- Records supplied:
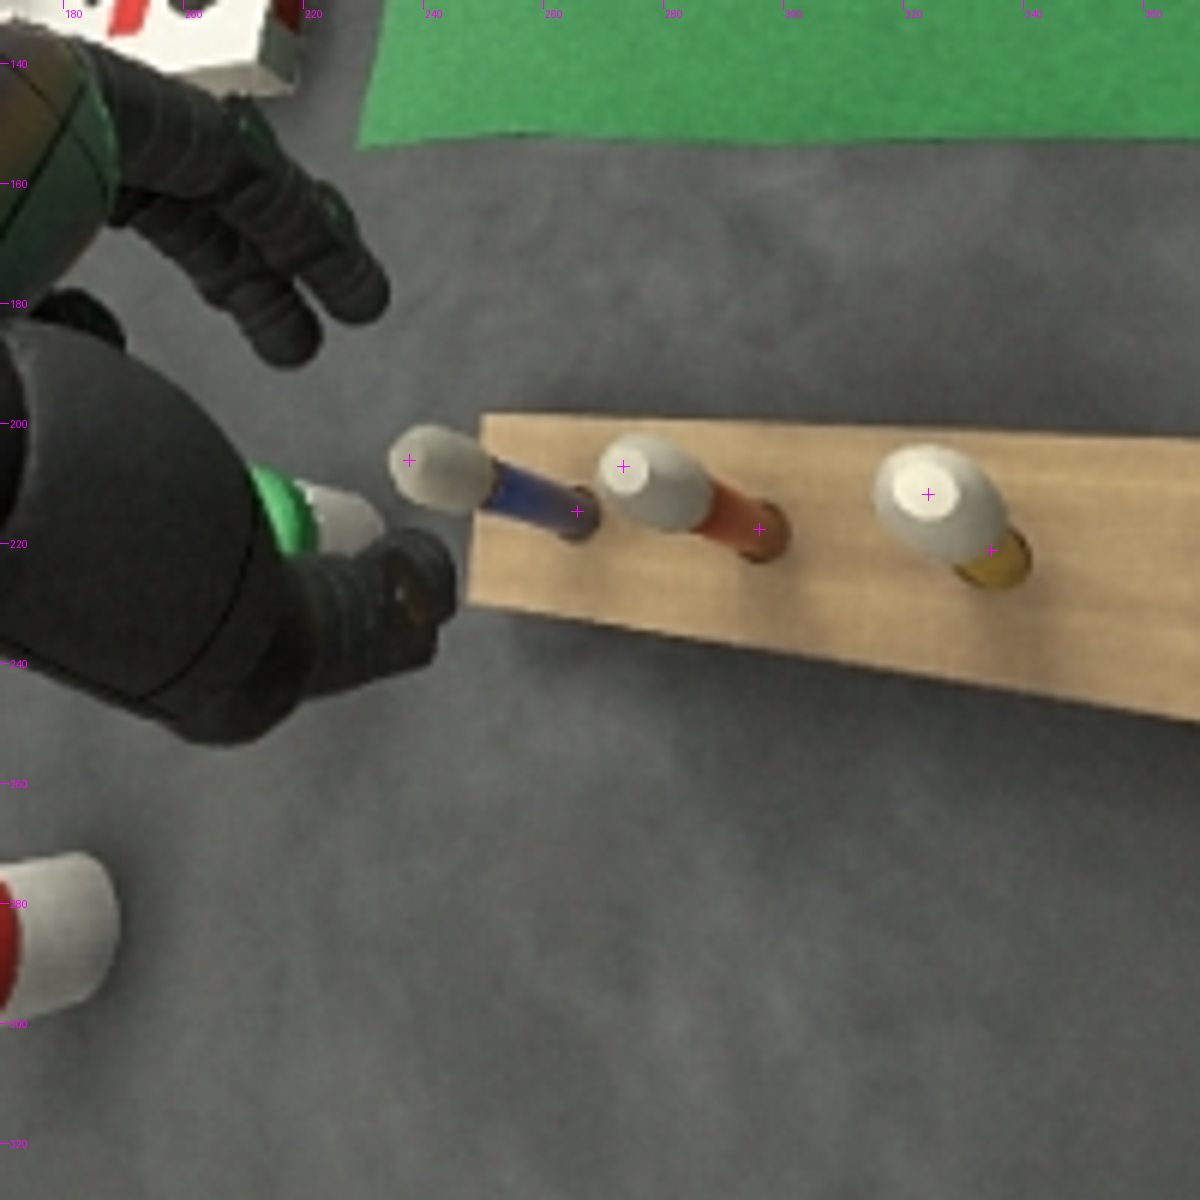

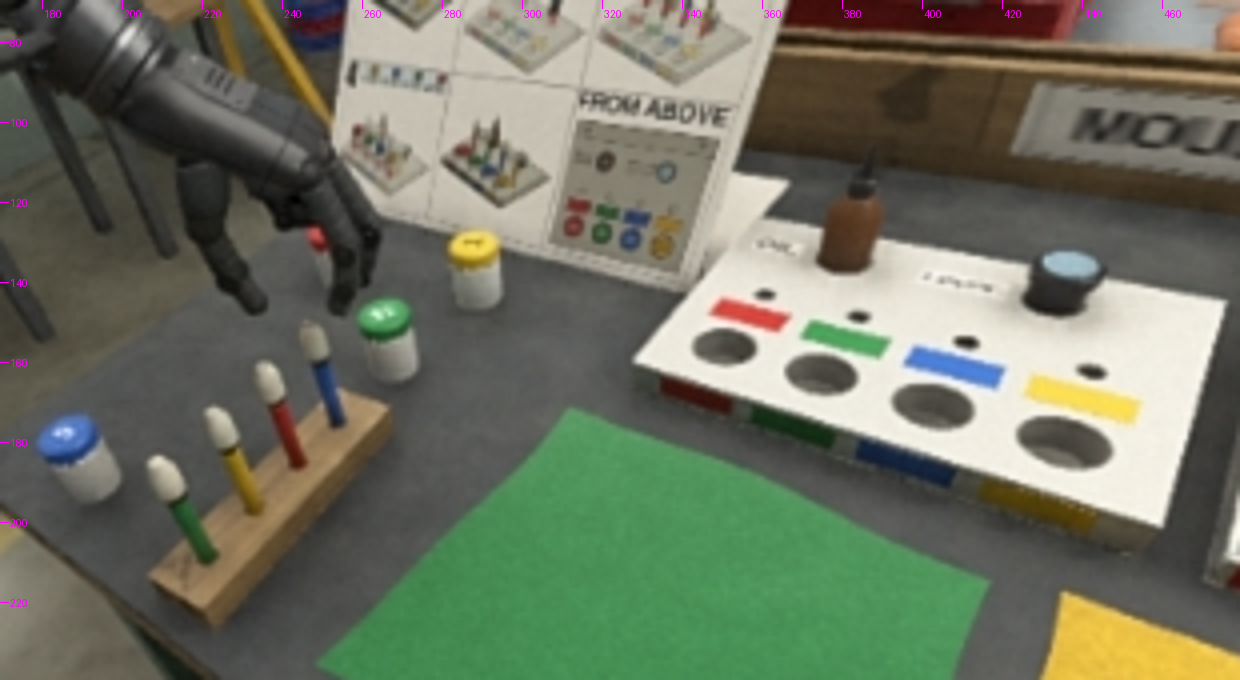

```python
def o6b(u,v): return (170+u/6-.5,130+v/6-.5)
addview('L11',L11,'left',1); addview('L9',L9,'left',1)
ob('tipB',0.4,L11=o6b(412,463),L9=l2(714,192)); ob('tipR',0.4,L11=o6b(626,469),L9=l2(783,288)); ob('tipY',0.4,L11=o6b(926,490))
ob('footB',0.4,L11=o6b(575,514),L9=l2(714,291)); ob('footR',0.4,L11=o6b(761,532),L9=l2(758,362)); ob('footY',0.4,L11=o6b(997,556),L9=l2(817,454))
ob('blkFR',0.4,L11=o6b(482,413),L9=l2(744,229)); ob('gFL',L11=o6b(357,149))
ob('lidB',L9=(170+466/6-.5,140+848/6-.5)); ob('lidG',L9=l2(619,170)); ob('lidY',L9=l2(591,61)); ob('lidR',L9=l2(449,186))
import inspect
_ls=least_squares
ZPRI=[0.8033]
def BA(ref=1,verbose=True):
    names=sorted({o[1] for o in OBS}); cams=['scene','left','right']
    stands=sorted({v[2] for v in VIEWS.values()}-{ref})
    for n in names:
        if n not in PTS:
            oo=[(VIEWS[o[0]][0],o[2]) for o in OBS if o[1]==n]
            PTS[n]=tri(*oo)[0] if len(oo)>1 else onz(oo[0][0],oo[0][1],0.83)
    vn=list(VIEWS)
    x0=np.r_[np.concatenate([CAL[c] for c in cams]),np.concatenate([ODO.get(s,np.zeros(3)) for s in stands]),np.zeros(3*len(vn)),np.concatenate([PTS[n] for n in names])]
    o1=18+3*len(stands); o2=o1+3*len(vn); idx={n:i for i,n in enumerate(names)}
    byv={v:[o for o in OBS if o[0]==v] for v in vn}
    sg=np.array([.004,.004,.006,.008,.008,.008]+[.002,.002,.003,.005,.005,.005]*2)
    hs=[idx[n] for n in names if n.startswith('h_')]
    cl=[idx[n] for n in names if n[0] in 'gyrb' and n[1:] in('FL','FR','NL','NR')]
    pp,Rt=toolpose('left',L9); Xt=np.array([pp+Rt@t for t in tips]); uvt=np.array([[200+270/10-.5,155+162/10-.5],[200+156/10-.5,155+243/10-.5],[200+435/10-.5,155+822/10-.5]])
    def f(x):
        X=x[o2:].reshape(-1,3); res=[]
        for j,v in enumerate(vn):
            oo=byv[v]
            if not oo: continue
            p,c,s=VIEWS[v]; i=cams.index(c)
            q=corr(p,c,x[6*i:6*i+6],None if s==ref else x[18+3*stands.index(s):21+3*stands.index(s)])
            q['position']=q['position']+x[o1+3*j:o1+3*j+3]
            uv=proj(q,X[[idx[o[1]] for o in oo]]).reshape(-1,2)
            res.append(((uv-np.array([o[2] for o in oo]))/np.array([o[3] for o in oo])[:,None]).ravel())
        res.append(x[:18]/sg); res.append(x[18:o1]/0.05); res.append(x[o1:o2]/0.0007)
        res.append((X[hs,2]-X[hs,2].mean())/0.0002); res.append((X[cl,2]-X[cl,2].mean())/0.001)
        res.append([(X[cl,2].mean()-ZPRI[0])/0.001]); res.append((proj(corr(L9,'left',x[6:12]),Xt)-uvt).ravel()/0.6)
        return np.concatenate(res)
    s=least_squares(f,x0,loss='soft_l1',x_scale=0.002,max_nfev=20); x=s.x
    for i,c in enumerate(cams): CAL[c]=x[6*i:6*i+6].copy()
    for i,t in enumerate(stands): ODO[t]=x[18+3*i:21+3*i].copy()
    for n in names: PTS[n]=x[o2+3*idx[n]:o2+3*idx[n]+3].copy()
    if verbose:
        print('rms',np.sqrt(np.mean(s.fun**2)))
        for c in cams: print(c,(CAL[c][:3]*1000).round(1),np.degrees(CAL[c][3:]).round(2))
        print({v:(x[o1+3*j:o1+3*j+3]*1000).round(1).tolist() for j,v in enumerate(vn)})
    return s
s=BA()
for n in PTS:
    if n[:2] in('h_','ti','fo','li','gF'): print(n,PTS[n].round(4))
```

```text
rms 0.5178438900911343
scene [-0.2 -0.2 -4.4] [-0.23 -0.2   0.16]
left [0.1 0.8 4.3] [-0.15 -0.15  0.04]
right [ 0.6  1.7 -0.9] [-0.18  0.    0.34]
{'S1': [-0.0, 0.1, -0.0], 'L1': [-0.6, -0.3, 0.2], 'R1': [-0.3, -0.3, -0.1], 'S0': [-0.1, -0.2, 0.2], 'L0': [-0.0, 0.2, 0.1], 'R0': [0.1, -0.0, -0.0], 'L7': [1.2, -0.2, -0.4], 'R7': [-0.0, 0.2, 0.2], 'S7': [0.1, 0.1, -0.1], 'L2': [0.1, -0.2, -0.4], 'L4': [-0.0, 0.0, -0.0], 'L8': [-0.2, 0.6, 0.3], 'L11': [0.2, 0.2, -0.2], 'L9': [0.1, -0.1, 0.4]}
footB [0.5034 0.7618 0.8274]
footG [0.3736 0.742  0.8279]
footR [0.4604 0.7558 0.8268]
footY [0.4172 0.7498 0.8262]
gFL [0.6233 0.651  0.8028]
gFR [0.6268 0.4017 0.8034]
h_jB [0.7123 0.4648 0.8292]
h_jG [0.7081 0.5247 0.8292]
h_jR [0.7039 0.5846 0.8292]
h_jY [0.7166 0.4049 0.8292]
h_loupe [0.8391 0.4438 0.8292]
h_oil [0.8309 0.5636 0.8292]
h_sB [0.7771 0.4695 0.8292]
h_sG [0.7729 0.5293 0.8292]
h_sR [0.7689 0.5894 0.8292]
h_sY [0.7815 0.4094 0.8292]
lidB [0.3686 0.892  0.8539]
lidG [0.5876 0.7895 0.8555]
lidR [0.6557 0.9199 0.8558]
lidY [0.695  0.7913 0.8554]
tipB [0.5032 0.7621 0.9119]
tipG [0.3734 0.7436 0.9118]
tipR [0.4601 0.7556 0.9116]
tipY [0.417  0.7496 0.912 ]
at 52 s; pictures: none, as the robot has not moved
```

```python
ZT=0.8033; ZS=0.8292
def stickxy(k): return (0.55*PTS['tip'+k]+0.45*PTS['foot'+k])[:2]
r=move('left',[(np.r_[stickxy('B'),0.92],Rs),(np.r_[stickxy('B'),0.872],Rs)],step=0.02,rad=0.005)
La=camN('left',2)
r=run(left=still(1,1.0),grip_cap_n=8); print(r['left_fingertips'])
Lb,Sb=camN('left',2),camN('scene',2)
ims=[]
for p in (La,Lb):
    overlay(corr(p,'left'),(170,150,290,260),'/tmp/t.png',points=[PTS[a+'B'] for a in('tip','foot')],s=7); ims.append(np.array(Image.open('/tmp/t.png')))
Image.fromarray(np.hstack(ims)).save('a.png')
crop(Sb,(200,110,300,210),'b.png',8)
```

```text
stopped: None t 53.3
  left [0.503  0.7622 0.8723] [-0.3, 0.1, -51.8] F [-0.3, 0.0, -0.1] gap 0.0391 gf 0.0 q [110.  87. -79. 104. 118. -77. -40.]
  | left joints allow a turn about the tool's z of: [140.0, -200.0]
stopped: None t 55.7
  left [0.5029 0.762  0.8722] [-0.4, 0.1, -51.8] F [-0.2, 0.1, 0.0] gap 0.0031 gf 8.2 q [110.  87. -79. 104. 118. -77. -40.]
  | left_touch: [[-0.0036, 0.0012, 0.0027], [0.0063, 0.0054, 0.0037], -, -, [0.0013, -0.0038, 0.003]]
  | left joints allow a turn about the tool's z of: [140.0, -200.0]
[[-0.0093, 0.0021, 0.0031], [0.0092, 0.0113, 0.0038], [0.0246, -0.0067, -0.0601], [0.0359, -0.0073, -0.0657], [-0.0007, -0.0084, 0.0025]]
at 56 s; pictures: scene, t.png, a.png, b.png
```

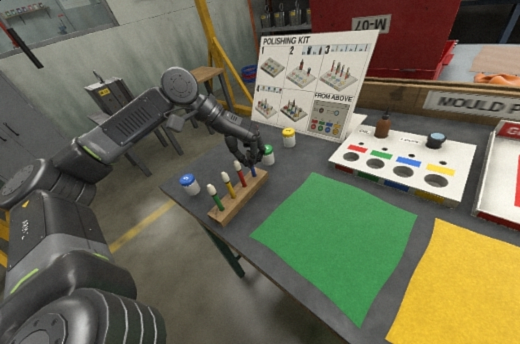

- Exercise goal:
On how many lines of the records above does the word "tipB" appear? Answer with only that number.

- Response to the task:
2